Going from a TRS-80 to a 486 must've been like going from a tricycle to a starship.

[–] ozoned@beehaw.org 3 points 1 year ago (1 children)

Yeah the TRS-80 was an oddity that barely worked. The 486 really got me into computing and just loved all of it.

[–] argv_minus_one@beehaw.org 3 points 1 year ago

The 486 was remarkable in that it packed a lot of features onto a single chip, including privilege levels, memory protection, virtual memory, floating-point arithmetic, and a 32-bit address space. These were once features you'd only find in a big-iron machine from IBM or DEC. Even when they did become available in smaller computers, like the Motorola 68000 series, they still tended to require additional chips to implement them, like the Motorola 68851 memory management unit and 68881 floating-point unit.

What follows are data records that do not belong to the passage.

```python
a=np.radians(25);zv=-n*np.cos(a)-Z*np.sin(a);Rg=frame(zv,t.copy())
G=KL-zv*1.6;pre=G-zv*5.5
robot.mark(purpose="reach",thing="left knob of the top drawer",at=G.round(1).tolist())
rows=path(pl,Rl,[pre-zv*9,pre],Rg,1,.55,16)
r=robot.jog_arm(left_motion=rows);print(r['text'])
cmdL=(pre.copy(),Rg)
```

The 486 had all that stuff built in. Motorola was behind, but not by much: they matched the 486's features a year later with the 68040.

Intel wasn't always neck-and-neck Motorola, though. When the 68000 was released in 1979, it was even more revolutionary: it was one of the first 32-bit microprocessors, and very fast for its day. IBM engineers wanted to use that for the IBM PC, but if I recall correctly, management wanted Intel instead because they already had a deal, so they went with the more primitive, 16/20-bit Intel 8088 instead.

And that's a shame. Had they used the 68000, PC DOS would have been 32-bit from the start, and the infamous 640kB limit would never have existed.